Perhaps most importantly, Lamprecht also wants to know why the control rod was removed.

But Lamprecht, a 74-year-old Idaho Falls man whose favorite hobby is collecting and restoring classic cars, is different from the rest of the experts in one important way: He was there.

The day of the SL-1 accident, Lamprecht was working as a firefighter for the U.S. Atomic Energy Commission, which operated a series of experimental nuclear reactors at the INL site.

That day, whose tragic end is now well-known, had a less well-known, strange beginning.

Twice that day — once in the morning and once in the afternoon — the same alarm at SL-1’s office and reactor complex malfunctioned and issued a false alarm. At 9:01 p.m., the fire station received a third alarm from the same complex. Lamprecht and five other firefighters responded, expecting yet another false alarm.

But this time, a different alarm was sounding. As the firefighters entered SL-1’s control building and approached the reactor, they noticed a blinking red light, warning them of radiation.

“That should’ve tipped us off,” Lamprecht said, adding that his crew had not been trained to deal with high-radiation situations.

As the firefighters entered the reactor building, the needles on their radiation detectors twitched upward, indicating an exposure level of 25 rems — a standard measure of radiation exposure — per hour. The men were thus exposed to almost 70 times the average annual radiation dose in only one hour.

They climbed the stairs to SL-1’s floor level, anxiously watching their radiation detectors. About halfway up the stairs, the detectors’ needles pegged at their maximum reading of 200 rems per hour, Lamprecht said.

“We kept climbing the stairs — dumb us,” Lamprecht said.

Reaching the reactor room’s floor level, the firefighters peered into SL-1’s reactor room.
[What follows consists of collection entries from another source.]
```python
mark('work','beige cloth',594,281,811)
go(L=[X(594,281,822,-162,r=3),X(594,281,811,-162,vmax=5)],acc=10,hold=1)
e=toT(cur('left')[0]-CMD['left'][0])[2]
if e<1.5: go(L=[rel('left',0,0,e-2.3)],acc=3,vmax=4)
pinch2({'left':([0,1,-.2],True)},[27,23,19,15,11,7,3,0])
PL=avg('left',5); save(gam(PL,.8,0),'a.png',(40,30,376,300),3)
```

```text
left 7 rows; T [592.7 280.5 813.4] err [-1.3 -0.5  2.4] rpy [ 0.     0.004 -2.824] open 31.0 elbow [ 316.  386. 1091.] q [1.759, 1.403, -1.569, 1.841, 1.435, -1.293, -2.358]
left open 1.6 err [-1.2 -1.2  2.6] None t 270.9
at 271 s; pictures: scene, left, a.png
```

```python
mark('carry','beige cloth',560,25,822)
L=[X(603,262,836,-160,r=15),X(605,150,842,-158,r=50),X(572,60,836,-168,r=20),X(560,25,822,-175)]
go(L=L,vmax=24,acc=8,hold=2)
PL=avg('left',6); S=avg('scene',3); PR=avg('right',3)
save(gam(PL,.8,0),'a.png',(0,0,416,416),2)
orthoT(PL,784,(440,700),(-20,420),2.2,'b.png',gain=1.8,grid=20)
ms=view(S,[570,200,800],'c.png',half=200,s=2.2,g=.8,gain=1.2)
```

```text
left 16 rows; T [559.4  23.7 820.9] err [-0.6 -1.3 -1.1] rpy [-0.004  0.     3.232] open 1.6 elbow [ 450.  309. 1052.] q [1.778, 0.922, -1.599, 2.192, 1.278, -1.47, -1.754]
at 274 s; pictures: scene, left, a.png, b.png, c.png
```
Two men’s bodies lay on the floor, facing away from them, dead and riddled with radioactive shrapnel. They didn’t see the third body, pinned to the ceiling some 12 feet above them by a metal plug.

Finally, good sense got the better of the firefighters. They moved out of the building.

Help soon arrived in the form of medical experts. Outside in bitter cold, the firefighters were stripped naked and scanned for radioactivity. Lamprecht said he had to scrub away a “hot spot” on his left shoulder before being cleared.

As a two-year investigation unfolded in the wake of the SL-1 accident, Lamprecht and his fellow firefighters went back to work.

Lamprecht retired from the site in 1995. One of two remaining survivors of the group of firefighters who first responded to SL-1, he’s still poring over research of the accident. He gives occasional speeches on his experience and has even appeared in a History Channel documentary on it.

In the nearly five decades that have passed since the SL-1 accident, several theories have emerged about why the reactor’s control rod was removed.

“We’ll never know for sure beyond a shadow of a doubt what happened, because, unfortunately, all three people died,” Lamprecht said.